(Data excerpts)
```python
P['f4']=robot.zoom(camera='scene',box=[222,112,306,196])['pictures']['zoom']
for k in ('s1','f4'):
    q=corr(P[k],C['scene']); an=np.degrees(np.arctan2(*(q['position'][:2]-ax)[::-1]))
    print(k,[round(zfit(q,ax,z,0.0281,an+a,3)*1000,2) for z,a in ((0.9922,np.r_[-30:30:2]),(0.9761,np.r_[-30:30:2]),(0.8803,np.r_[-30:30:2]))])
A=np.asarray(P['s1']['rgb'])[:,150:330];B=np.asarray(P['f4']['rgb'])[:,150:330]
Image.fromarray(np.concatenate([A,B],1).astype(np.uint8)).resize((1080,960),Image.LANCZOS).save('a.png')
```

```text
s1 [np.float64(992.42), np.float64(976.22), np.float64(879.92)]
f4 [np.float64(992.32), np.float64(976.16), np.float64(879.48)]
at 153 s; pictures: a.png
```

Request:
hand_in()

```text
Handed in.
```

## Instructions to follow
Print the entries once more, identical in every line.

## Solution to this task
```python
P['f4']=robot.zoom(camera='scene',box=[222,112,306,196])['pictures']['zoom']
for k in ('s1','f4'):
    q=corr(P[k],C['scene']); an=np.degrees(np.arctan2(*(q['position'][:2]-ax)[::-1]))
    print(k,[round(zfit(q,ax,z,0.0281,an+a,3)*1000,2) for z,a in ((0.9922,np.r_[-30:30:2]),(0.9761,np.r_[-30:30:2]),(0.8803,np.r_[-30:30:2]))])
A=np.asarray(P['s1']['rgb'])[:,150:330];B=np.asarray(P['f4']['rgb'])[:,150:330]
Image.fromarray(np.concatenate([A,B],1).astype(np.uint8)).resize((1080,960),Image.LANCZOS).save('a.png')
```

```text
s1 [np.float64(992.42), np.float64(976.22), np.float64(879.92)]
f4 [np.float64(992.32), np.float64(976.16), np.float64(879.48)]
at 153 s; pictures: a.png
```

Request:
hand_in()

```text
Handed in.
```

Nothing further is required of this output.